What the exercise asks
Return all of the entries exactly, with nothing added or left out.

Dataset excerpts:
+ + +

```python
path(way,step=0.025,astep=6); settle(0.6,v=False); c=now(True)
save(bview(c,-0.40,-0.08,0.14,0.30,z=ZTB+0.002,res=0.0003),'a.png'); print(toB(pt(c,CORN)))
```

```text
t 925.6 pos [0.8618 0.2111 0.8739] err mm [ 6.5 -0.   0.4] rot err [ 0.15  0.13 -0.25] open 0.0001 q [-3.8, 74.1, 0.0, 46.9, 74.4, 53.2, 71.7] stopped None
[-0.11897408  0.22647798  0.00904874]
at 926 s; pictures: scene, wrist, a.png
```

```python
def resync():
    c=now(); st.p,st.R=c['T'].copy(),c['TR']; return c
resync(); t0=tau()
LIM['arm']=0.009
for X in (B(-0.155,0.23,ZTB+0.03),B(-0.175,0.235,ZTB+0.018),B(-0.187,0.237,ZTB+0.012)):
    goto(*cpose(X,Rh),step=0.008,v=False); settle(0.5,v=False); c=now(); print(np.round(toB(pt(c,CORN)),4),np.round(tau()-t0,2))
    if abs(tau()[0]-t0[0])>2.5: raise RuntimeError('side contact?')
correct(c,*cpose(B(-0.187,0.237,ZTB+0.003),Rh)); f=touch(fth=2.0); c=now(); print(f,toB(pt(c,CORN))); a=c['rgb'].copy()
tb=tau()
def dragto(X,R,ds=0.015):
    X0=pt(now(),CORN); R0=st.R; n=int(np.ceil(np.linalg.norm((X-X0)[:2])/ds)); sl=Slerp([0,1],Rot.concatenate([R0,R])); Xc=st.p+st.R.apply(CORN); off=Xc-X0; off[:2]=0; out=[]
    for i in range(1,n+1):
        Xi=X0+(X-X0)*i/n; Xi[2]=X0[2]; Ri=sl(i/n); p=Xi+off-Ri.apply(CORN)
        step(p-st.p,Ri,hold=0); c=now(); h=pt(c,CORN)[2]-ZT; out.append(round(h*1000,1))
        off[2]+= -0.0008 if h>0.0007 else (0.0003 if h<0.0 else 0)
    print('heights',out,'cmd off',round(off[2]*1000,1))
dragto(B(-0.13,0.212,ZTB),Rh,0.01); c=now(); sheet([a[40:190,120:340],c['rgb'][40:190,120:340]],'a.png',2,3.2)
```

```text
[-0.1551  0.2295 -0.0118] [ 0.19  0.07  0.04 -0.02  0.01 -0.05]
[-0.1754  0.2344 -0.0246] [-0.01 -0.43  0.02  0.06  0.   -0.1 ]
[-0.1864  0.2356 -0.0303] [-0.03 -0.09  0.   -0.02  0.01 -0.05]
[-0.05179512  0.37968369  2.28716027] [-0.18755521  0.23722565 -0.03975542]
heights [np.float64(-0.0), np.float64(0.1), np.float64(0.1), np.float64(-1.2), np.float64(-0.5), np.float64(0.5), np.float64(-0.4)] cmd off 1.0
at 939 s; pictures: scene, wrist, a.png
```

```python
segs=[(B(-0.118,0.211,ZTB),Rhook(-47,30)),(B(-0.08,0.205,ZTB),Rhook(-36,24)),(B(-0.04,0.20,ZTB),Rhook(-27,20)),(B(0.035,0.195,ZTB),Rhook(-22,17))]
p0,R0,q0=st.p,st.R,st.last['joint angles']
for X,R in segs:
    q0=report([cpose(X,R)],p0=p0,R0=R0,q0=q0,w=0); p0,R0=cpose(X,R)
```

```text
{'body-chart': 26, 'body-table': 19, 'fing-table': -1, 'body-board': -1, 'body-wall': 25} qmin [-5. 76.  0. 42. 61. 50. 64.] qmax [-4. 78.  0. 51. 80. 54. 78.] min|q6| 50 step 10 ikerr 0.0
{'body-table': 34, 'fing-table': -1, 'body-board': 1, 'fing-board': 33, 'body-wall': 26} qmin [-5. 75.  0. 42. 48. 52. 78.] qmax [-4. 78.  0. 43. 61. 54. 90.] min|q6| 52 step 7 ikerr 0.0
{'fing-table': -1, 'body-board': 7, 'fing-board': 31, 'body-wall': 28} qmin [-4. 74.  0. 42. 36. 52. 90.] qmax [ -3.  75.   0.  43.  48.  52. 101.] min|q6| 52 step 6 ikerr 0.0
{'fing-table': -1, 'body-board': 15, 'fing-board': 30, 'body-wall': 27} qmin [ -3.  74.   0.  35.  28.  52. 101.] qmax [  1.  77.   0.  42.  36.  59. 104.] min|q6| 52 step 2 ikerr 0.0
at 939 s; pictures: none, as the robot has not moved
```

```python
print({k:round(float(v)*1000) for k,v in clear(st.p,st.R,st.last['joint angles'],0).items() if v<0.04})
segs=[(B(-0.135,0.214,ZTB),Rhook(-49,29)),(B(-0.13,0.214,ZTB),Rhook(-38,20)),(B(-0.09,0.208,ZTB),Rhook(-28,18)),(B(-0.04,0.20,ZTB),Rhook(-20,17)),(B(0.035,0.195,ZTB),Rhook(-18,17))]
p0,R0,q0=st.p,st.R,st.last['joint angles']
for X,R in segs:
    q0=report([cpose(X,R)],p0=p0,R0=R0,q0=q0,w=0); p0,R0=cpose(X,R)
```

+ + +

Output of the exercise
```python
path(way,step=0.025,astep=6); settle(0.6,v=False); c=now(True)
save(bview(c,-0.40,-0.08,0.14,0.30,z=ZTB+0.002,res=0.0003),'a.png'); print(toB(pt(c,CORN)))
```

```text
t 925.6 pos [0.8618 0.2111 0.8739] err mm [ 6.5 -0.   0.4] rot err [ 0.15  0.13 -0.25] open 0.0001 q [-3.8, 74.1, 0.0, 46.9, 74.4, 53.2, 71.7] stopped None
[-0.11897408  0.22647798  0.00904874]
at 926 s; pictures: scene, wrist, a.png
```

```python
def resync():
    c=now(); st.p,st.R=c['T'].copy(),c['TR']; return c
resync(); t0=tau()
LIM['arm']=0.009
for X in (B(-0.155,0.23,ZTB+0.03),B(-0.175,0.235,ZTB+0.018),B(-0.187,0.237,ZTB+0.012)):
    goto(*cpose(X,Rh),step=0.008,v=False); settle(0.5,v=False); c=now(); print(np.round(toB(pt(c,CORN)),4),np.round(tau()-t0,2))
    if abs(tau()[0]-t0[0])>2.5: raise RuntimeError('side contact?')
correct(c,*cpose(B(-0.187,0.237,ZTB+0.003),Rh)); f=touch(fth=2.0); c=now(); print(f,toB(pt(c,CORN))); a=c['rgb'].copy()
tb=tau()
def dragto(X,R,ds=0.015):
    X0=pt(now(),CORN); R0=st.R; n=int(np.ceil(np.linalg.norm((X-X0)[:2])/ds)); sl=Slerp([0,1],Rot.concatenate([R0,R])); Xc=st.p+st.R.apply(CORN); off=Xc-X0; off[:2]=0; out=[]
    for i in range(1,n+1):
        Xi=X0+(X-X0)*i/n; Xi[2]=X0[2]; Ri=sl(i/n); p=Xi+off-Ri.apply(CORN)
        step(p-st.p,Ri,hold=0); c=now(); h=pt(c,CORN)[2]-ZT; out.append(round(h*1000,1))
        off[2]+= -0.0008 if h>0.0007 else (0.0003 if h<0.0 else 0)
    print('heights',out,'cmd off',round(off[2]*1000,1))
dragto(B(-0.13,0.212,ZTB),Rh,0.01); c=now(); sheet([a[40:190,120:340],c['rgb'][40:190,120:340]],'a.png',2,3.2)
```

```text
[-0.1551  0.2295 -0.0118] [ 0.19  0.07  0.04 -0.02  0.01 -0.05]
[-0.1754  0.2344 -0.0246] [-0.01 -0.43  0.02  0.06  0.   -0.1 ]
[-0.1864  0.2356 -0.0303] [-0.03 -0.09  0.   -0.02  0.01 -0.05]
[-0.05179512  0.37968369  2.28716027] [-0.18755521  0.23722565 -0.03975542]
heights [np.float64(-0.0), np.float64(0.1), np.float64(0.1), np.float64(-1.2), np.float64(-0.5), np.float64(0.5), np.float64(-0.4)] cmd off 1.0
at 939 s; pictures: scene, wrist, a.png
```

```python
segs=[(B(-0.118,0.211,ZTB),Rhook(-47,30)),(B(-0.08,0.205,ZTB),Rhook(-36,24)),(B(-0.04,0.20,ZTB),Rhook(-27,20)),(B(0.035,0.195,ZTB),Rhook(-22,17))]
p0,R0,q0=st.p,st.R,st.last['joint angles']
for X,R in segs:
    q0=report([cpose(X,R)],p0=p0,R0=R0,q0=q0,w=0); p0,R0=cpose(X,R)
```

```text
{'body-chart': 26, 'body-table': 19, 'fing-table': -1, 'body-board': -1, 'body-wall': 25} qmin [-5. 76.  0. 42. 61. 50. 64.] qmax [-4. 78.  0. 51. 80. 54. 78.] min|q6| 50 step 10 ikerr 0.0
{'body-table': 34, 'fing-table': -1, 'body-board': 1, 'fing-board': 33, 'body-wall': 26} qmin [-5. 75.  0. 42. 48. 52. 78.] qmax [-4. 78.  0. 43. 61. 54. 90.] min|q6| 52 step 7 ikerr 0.0
{'fing-table': -1, 'body-board': 7, 'fing-board': 31, 'body-wall': 28} qmin [-4. 74.  0. 42. 36. 52. 90.] qmax [ -3.  75.   0.  43.  48.  52. 101.] min|q6| 52 step 6 ikerr 0.0
{'fing-table': -1, 'body-board': 15, 'fing-board': 30, 'body-wall': 27} qmin [ -3.  74.   0.  35.  28.  52. 101.] qmax [  1.  77.   0.  42.  36.  59. 104.] min|q6| 52 step 2 ikerr 0.0
at 939 s; pictures: none, as the robot has not moved
```

```python
print({k:round(float(v)*1000) for k,v in clear(st.p,st.R,st.last['joint angles'],0).items() if v<0.04})
segs=[(B(-0.135,0.214,ZTB),Rhook(-49,29)),(B(-0.13,0.214,ZTB),Rhook(-38,20)),(B(-0.09,0.208,ZTB),Rhook(-28,18)),(B(-0.04,0.20,ZTB),Rhook(-20,17)),(B(0.035,0.195,ZTB),Rhook(-18,17))]
p0,R0,q0=st.p,st.R,st.last['joint angles']
for X,R in segs:
    q0=report([cpose(X,R)],p0=p0,R0=R0,q0=q0,w=0); p0,R0=cpose(X,R)
```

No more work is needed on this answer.